The other strand that forms the genesis of this book was my heavy experimentation using a web service called Synthesia (and another called Deepword), to make off-the-shelf low quality “cheapfakes” using the themes from my previous books. While kicking the tires of Synthesia, I found this one character I really liked, who is dressed like a construction worker or a crossing guard or something, and made a lot of vids of him as “super smart conspiracy guy” talking about his life and interests in conspiracies, especially related to Quatria.

His storyline ended going pretty deep, and is all documented through these little video vignettes made for something like 25 cents each, or so (I forget – has been a while now). Here’s another page collecting some more:

Eventually, we find out he likes Bob Marley & Pink Floyd, works at Walmart, got hoodwinked into a prepper supplies MLM scam, and much more.

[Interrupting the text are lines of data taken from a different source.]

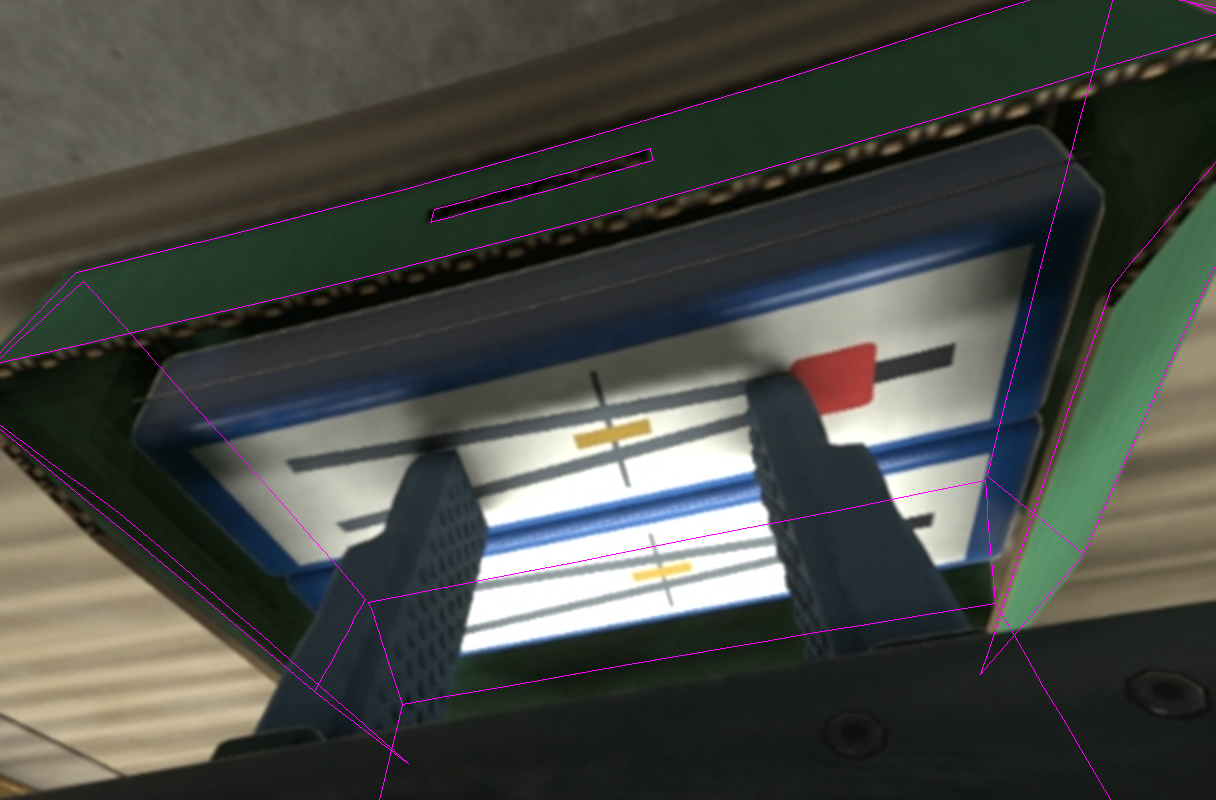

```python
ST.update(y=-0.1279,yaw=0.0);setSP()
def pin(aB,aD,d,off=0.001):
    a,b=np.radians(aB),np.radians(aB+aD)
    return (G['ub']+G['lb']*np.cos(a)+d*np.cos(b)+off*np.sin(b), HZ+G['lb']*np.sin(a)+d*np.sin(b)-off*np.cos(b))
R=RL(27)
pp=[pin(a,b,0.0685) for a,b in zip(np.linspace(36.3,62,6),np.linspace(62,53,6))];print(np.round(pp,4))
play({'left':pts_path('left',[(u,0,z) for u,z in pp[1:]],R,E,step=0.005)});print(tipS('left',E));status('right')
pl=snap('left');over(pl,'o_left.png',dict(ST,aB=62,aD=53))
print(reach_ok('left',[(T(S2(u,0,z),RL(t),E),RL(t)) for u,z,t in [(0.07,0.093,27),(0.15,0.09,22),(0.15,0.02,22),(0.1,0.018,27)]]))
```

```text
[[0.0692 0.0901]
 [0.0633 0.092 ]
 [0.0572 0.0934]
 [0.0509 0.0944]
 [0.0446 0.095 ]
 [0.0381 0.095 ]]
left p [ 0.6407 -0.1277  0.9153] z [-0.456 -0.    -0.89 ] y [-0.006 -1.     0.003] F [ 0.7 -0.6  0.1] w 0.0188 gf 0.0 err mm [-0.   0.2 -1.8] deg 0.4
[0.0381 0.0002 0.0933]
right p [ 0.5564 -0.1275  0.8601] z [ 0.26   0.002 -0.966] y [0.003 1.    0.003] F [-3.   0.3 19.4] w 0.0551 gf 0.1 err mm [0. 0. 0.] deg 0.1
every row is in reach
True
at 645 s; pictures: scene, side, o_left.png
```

Conspiratopia picks up where these videos leave off, and sets conspiracy dude adrift in a world, chronologically speaking, which precedes the hard AI takeover that is featured in many of the AI lore books.

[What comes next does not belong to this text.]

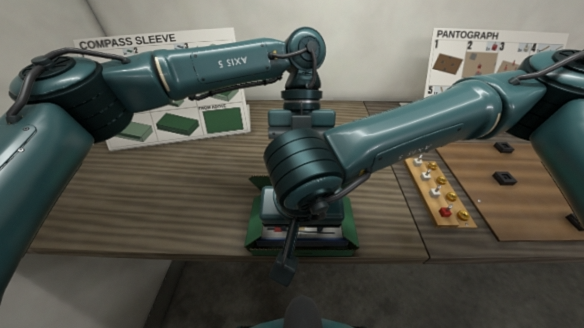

I also did a bunch of cheapfakes using videoclips off YouTube, via a site called Deepword. Here’s the first of three sets:

I like those kinds of videos partly because of the crappy looking quality of them, and the weird misaligned AI text to speech voices. I don’t believe anybody is fooled by them, and like that they look sort of like desperate and wrong.

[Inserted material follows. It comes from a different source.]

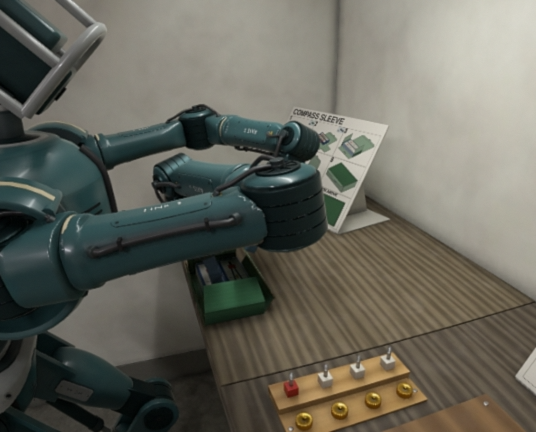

Many of the ones in these first two sets feature celebrity of pundit x or y talking about their unlikely voyages to Quatria, which might be a parallel dimension (or something?).

These videos also relate to themes I explore in The Big Scrub, and elsewhere, of AIs creating fake multi-media artifacts to fool people and drive human behaviors for their own reasons. Part of what’s fun about it here in these videos, is that it looks like the AIs are doing a pretty shitty job of it still.

The book also heavily references something called the AI Virus (which Matty contracts), which is a concept and alternate reality experiment I made years ago before COVID was a sparkle in a bat’s eye, where I hired a bunch of people on Fiverr to act out little silly scripts saying that an AI had infected their brain to control their behavior. You can watch all those videos below:

I also later expanded on this concept in an AI lore book called, unsurprisingly, The AI Virus.

Lastly, I used cheapfakes technology to have a bunch of other celebrities come out either for or against the actual book Conspiratopia, in a sort of meta-layer of commentary.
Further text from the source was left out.